MARUYAMA: Ma famille japonaise était bien sûr très heureuse que je commence à découvrir et à explorer cette partie de ma personnalité. La première fois que j’ai joué en live, c’était bizarre. C’était encore avec les masques et mon père a tout filmé. Mon père et ma grand-mère sont venus me voir à Tokyo et à Nagoya, mais j’ai été plus que ravie de voir des gens de tous âges. Je me souviens d’une femme qui est venue me demander un autographe pour sa fille de six ans.
Avez-vous un morceau préféré ?
WOUTERS: Ça varie d’un jour à l’autre, mais aujourd’hui, c’est ‘Ichibansen’, qui est un peu plus calme.
MARUYAMA: Cool ! C’est la chanson la plus personnelle de l’album. J’y parle de l’envie que l’on ressent, en tant qu’enfant de divorcés, d’accorder la même attention à ses deux parents. Mais dans mon cas, évidemment, avec un père qui est à 12 heures d’avion, c’était pas facile. Je ne lui ai pas encore envoyé le résultat, mais émotionnellement, il va l’entendre à fond. J’ai aussi intégré sa voix, que j’avais enregistrée lors de nos nombreuses conversations à la table de sa cuisine. D’ailleurs, ma chanson préférée est ‘Up & Down’.
WOUTERS: Notre chanson sportive ! On s’est bien marrés en la faisant : on a augmenté le tempo jusqu’à ce que l’on ne puisse plus accélérer.
MARUYAMA: On était survoltés. Après l’enregistrement, on était cramés. Vous pouvez imaginer à quel point on est impatients de jouer ce morceau en live.

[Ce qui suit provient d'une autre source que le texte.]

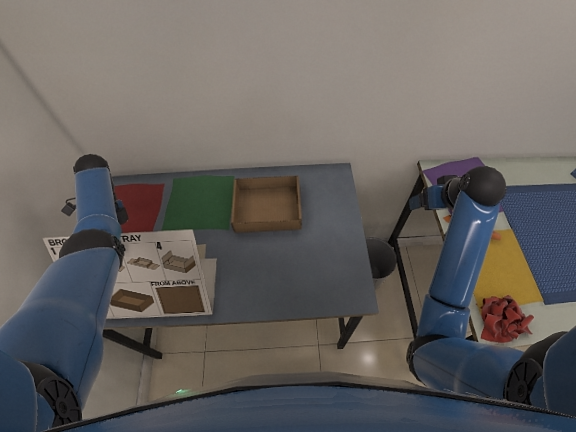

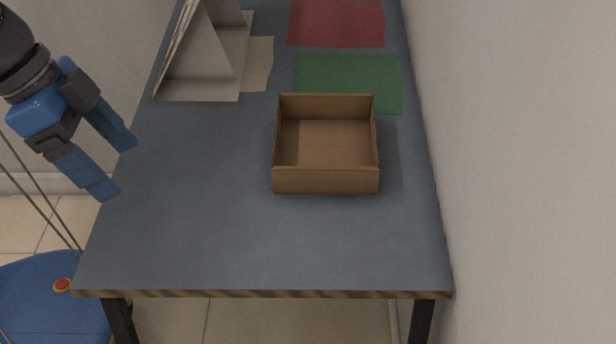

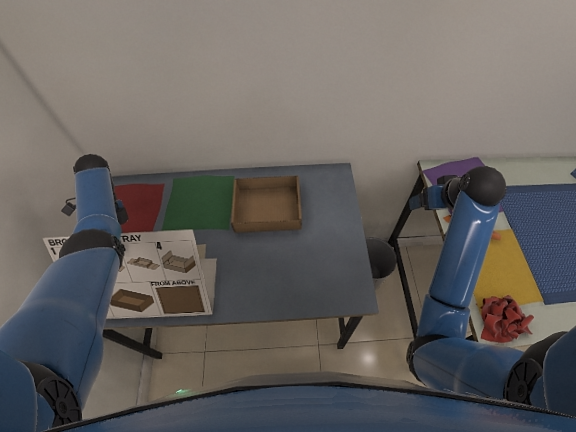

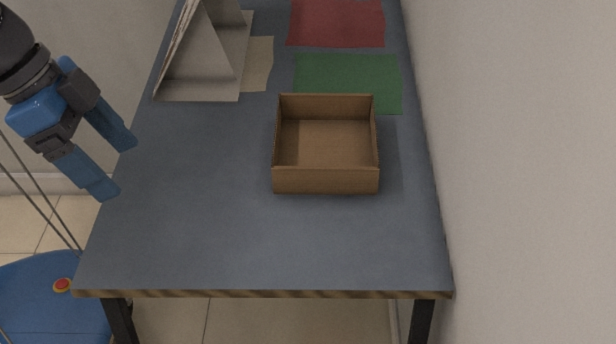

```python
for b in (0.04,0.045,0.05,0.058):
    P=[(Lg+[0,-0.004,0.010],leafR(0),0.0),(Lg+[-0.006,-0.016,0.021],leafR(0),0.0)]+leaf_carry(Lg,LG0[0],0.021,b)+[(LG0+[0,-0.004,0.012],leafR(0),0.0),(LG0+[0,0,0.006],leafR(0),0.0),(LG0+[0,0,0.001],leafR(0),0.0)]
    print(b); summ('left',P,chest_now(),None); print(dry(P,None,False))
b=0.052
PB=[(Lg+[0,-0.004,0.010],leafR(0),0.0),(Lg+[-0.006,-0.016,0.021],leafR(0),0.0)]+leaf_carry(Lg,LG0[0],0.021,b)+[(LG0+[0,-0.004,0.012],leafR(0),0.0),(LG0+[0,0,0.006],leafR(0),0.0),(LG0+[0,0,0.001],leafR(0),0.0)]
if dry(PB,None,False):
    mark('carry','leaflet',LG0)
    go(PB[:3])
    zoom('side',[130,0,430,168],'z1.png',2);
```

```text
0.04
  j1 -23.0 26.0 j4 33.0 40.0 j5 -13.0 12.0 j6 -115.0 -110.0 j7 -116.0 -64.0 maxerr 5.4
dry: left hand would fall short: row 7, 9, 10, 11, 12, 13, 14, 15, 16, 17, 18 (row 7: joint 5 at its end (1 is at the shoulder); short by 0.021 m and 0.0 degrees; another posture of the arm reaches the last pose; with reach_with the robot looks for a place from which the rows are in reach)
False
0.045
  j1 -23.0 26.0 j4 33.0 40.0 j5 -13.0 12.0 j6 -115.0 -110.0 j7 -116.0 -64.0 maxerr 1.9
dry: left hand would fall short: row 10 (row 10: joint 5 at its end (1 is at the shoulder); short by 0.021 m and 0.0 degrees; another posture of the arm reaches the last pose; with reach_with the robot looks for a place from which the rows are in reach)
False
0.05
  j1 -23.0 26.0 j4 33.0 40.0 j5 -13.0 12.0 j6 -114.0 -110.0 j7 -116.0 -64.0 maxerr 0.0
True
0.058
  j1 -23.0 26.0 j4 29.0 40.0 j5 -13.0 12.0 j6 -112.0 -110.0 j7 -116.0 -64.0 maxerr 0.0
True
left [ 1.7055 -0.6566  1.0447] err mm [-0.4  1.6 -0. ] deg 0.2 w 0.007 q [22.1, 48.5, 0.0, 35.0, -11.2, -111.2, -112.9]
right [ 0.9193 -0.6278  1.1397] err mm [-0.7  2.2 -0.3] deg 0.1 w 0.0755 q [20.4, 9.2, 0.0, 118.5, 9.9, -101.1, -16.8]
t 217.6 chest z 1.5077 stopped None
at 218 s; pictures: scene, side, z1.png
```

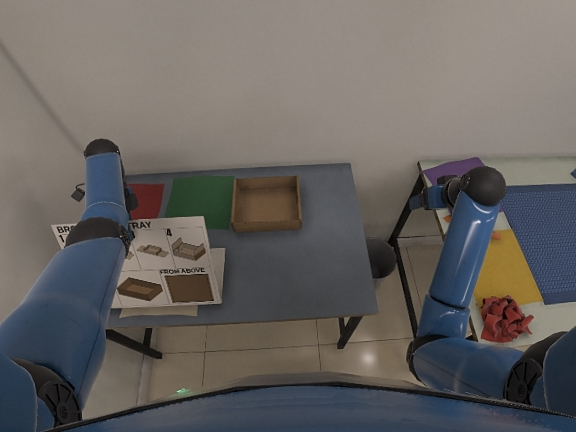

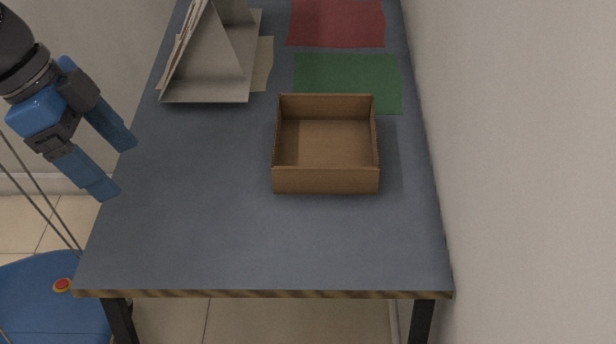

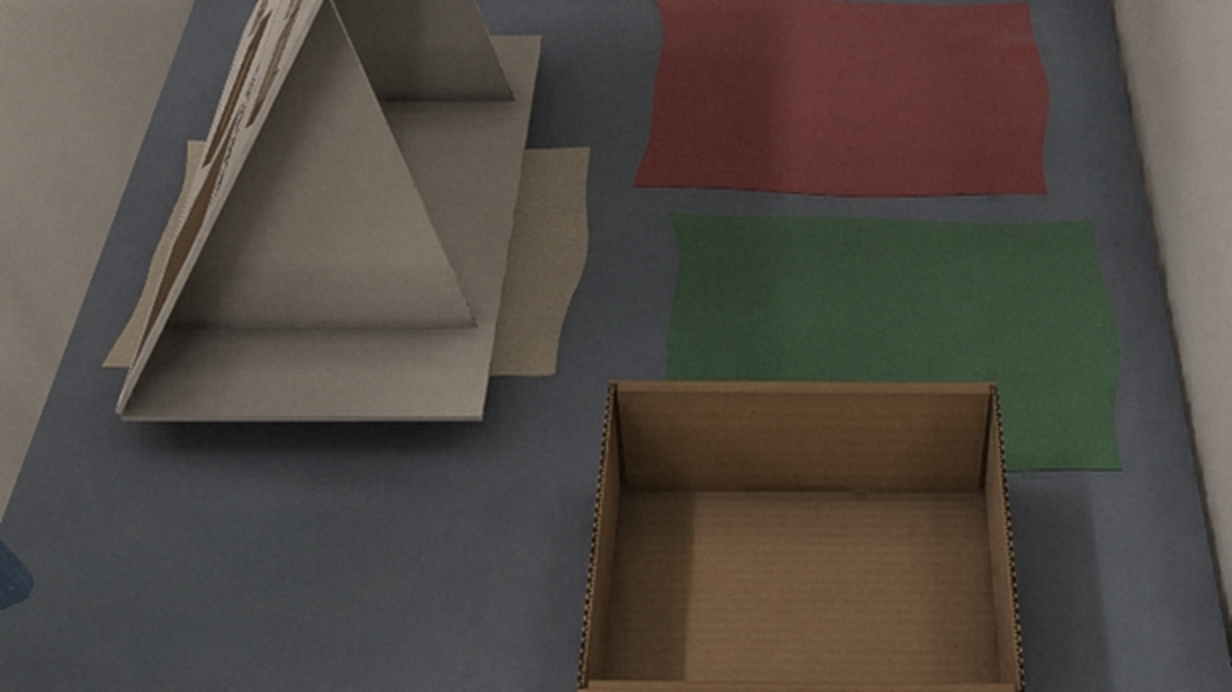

Charlotte Adigéry et Bolis Pupul, proches de vous par l’esprit et le genre, accompagnent leur œuvre d’un engagement social. C’est aussi votre truc ?
WOUTERS: On ne le fait pas délibérément, ou pas encore. C’est un choix. Notre musique n’est pas là pour soulever des questions. C’est un safe space et un exutoire où le principal est de s’amuser.
MARUYAMA: Nous avons beaucoup de respect pour ce que font Charlotte et Boris (Zeebroek, NDLR). D’une certaine façon, nous joignons nos expériences, comme eux. Il s’agirait alors plutôt de mon autre vie, de mon demi-être et de ma lutte avec la langue.